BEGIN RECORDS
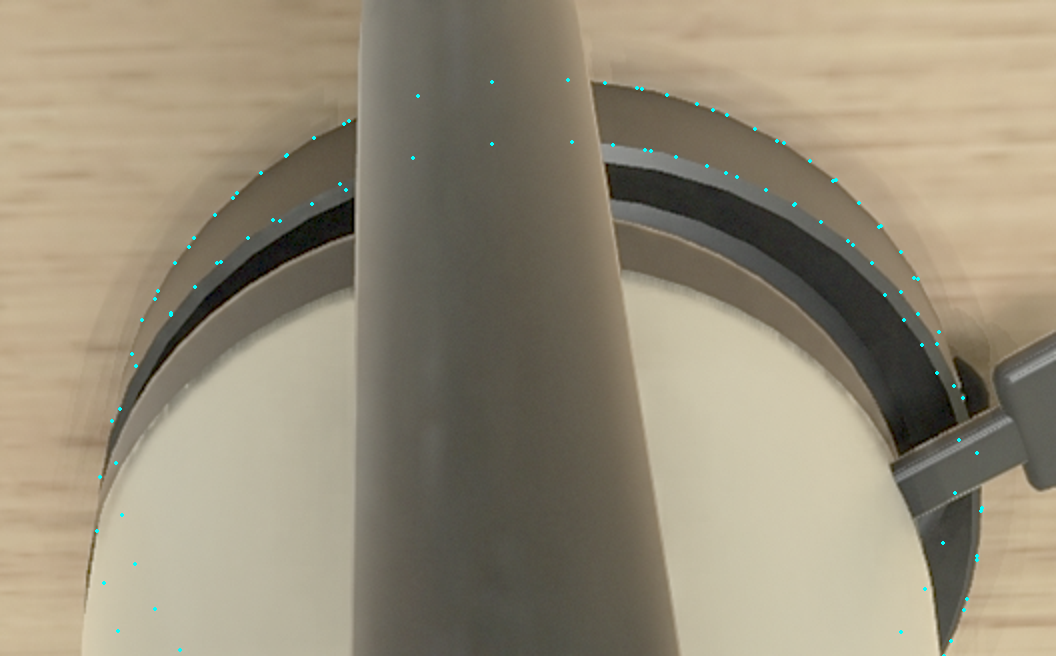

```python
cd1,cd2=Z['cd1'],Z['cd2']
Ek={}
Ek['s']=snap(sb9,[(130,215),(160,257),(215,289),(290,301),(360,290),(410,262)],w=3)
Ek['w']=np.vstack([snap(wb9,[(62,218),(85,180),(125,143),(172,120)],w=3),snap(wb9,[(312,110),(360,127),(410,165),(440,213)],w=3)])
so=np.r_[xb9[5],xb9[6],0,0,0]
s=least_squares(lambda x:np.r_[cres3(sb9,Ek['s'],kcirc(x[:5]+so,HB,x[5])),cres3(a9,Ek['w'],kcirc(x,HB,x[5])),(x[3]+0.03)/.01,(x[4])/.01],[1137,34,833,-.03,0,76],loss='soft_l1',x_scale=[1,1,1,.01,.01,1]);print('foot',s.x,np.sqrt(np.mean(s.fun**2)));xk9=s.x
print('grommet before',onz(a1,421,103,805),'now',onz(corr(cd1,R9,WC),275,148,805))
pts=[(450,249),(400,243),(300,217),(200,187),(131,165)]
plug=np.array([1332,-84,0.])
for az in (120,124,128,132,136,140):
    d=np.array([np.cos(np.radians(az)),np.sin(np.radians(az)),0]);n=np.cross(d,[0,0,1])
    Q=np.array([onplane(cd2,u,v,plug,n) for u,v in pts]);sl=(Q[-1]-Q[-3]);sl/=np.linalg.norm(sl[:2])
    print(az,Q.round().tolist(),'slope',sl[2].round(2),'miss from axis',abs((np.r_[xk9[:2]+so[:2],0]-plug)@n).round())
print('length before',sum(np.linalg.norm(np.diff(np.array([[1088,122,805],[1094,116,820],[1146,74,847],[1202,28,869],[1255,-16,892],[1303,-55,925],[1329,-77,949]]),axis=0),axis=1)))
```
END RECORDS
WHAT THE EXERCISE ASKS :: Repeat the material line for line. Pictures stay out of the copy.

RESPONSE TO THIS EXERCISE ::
```python
cd1,cd2=Z['cd1'],Z['cd2']
Ek={}
Ek['s']=snap(sb9,[(130,215),(160,257),(215,289),(290,301),(360,290),(410,262)],w=3)
Ek['w']=np.vstack([snap(wb9,[(62,218),(85,180),(125,143),(172,120)],w=3),snap(wb9,[(312,110),(360,127),(410,165),(440,213)],w=3)])
so=np.r_[xb9[5],xb9[6],0,0,0]
s=least_squares(lambda x:np.r_[cres3(sb9,Ek['s'],kcirc(x[:5]+so,HB,x[5])),cres3(a9,Ek['w'],kcirc(x,HB,x[5])),(x[3]+0.03)/.01,(x[4])/.01],[1137,34,833,-.03,0,76],loss='soft_l1',x_scale=[1,1,1,.01,.01,1]);print('foot',s.x,np.sqrt(np.mean(s.fun**2)));xk9=s.x
print('grommet before',onz(a1,421,103,805),'now',onz(corr(cd1,R9,WC),275,148,805))
pts=[(450,249),(400,243),(300,217),(200,187),(131,165)]
plug=np.array([1332,-84,0.])
for az in (120,124,128,132,136,140):
    d=np.array([np.cos(np.radians(az)),np.sin(np.radians(az)),0]);n=np.cross(d,[0,0,1])
    Q=np.array([onplane(cd2,u,v,plug,n) for u,v in pts]);sl=(Q[-1]-Q[-3]);sl/=np.linalg.norm(sl[:2])
    print(az,Q.round().tolist(),'slope',sl[2].round(2),'miss from axis',abs((np.r_[xk9[:2]+so[:2],0]-plug)@n).round())
print('length before',sum(np.linalg.norm(np.diff(np.array([[1088,122,805],[1094,116,820],[1146,74,847],[1202,28,869],[1255,-16,892],[1303,-55,925],[1329,-77,949]]),axis=0),axis=1)))
```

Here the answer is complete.